Miss Marina dropped half a
dozen stitches and let her knitting fall. She began to fumble in a black velvet bag with an oxidised silver handle for the handkerchief which she always needed when she talked about Maurice. Her sandy lashes were wet, and half a dozen round tears rolled down her plump, pale cheeks.
Sarah found the handkerchief and picked up the knitting. Then she had to pick up the stitches too. Geoffrey Hildred looked over the top of The Times, cleared his throat as if he was going to say something, but thought better of it and went back to an article on Debt Settlement.
Miss Marina said, “Thank you, my dear. It is stupid of me to talk about Maurice, because it always makes me cry. You see, I remember him as such a very dear little boy. I suppose he was eighteen when he went out to the war, but I had hardly seen him for some years before that. I used to visit his mother a good deal, but she died and he went to school, so I always think of him as the little boy I knew, and it seems so dreadful to think of him—missing.” She dabbed her eyes as she spoke. “Henry and Jack were older—it doesn’t seem so dreadful for them. And Henry always had rather an aloof disposition. I remember someone saying once that he looked as if no one was quite good enough for him to speak to.”
Sarah had had a question burning her tongue for the last five minutes. She got it out now.
“Were they tall? Lucilla’s tall, and Mr. Hildred, and Ricky.”

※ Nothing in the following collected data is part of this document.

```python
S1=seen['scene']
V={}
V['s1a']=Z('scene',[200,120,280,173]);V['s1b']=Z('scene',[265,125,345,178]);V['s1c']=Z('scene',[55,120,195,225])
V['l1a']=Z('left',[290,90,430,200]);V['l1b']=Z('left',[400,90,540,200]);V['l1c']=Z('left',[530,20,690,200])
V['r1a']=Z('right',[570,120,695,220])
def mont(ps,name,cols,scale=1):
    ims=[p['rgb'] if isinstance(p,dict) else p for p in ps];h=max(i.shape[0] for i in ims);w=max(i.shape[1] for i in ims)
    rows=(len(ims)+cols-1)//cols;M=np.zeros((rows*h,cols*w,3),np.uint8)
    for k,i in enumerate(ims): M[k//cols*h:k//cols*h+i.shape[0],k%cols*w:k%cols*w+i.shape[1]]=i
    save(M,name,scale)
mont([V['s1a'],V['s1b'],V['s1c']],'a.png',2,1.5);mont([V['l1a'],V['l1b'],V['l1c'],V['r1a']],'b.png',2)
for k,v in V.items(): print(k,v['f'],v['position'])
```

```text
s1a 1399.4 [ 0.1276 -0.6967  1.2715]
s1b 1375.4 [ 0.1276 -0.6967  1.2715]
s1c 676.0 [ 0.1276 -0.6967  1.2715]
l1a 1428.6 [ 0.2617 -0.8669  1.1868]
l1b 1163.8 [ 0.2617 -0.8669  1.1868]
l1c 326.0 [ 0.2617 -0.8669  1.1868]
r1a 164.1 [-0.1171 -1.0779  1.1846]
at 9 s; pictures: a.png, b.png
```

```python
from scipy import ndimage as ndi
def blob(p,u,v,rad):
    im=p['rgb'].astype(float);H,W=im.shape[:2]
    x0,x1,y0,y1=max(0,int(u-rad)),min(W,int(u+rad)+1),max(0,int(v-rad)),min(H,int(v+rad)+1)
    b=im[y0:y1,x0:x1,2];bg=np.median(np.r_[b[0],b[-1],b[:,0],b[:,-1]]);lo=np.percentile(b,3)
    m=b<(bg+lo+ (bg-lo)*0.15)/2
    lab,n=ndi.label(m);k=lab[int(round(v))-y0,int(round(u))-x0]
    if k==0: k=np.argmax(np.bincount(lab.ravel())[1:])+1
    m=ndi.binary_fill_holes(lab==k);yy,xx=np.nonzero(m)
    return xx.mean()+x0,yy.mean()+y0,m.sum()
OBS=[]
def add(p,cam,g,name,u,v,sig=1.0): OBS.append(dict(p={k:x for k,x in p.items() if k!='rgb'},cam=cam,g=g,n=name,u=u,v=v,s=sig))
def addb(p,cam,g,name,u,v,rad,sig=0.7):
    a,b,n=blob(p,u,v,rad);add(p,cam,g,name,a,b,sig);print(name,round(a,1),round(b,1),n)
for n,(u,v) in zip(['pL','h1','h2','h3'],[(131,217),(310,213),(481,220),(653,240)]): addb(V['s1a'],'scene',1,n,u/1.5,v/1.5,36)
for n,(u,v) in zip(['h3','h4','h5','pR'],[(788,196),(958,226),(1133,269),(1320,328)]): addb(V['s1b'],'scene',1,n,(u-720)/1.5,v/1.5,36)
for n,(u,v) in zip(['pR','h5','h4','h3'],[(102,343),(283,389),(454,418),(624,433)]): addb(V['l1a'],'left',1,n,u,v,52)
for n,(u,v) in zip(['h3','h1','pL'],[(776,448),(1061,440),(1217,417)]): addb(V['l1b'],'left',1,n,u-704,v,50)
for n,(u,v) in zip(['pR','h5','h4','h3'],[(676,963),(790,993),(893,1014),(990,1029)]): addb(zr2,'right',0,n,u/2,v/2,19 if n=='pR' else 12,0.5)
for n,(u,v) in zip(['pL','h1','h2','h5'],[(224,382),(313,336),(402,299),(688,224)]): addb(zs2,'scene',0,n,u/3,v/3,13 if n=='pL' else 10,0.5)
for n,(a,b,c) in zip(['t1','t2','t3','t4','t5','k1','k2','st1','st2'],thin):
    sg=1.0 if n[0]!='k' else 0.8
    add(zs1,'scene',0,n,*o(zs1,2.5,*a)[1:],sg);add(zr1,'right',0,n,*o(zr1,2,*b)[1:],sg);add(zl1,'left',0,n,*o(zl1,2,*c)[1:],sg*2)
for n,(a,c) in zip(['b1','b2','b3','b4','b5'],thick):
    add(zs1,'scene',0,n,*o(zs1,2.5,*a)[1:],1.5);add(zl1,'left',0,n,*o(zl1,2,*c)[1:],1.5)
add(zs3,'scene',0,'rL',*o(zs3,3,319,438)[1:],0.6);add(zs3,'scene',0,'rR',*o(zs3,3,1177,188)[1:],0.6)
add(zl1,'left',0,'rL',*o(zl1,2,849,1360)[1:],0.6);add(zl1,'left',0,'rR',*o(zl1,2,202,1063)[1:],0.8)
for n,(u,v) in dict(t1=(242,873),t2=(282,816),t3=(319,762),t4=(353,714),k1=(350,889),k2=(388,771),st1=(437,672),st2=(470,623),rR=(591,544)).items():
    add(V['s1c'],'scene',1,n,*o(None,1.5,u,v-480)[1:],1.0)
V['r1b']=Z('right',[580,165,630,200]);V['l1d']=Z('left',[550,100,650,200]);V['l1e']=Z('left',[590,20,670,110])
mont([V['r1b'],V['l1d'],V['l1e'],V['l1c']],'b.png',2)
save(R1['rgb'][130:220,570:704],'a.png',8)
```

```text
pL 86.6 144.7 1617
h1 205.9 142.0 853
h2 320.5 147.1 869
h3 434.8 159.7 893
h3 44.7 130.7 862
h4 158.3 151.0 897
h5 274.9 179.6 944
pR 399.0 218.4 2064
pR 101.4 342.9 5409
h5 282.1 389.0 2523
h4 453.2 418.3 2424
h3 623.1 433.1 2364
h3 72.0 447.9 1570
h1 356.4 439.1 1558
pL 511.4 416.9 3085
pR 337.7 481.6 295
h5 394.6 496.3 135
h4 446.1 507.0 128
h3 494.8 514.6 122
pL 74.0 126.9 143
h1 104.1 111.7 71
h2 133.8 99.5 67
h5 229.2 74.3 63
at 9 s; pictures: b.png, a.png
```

Miss Marina dropped another stitch.
“Oh, my dear, if you wouldn’t mind—I think these polished needles are to blame. I really like the old bone ones better, but they are so unreliable since the war. What was it you asked me? Oh well, Henry was about an inch shorter than Geoffrey, and he was the tallest of the three boys, but I believe he got to stoop very much. And I always think Maurice would have grown—he was still so young. Now let me see … Geoffrey is five foot eleven—so that would make Henry five foot ten—and last time I saw Jack and Maurice they were certainly not quite so tall, but there wasn’t a great deal of difference.”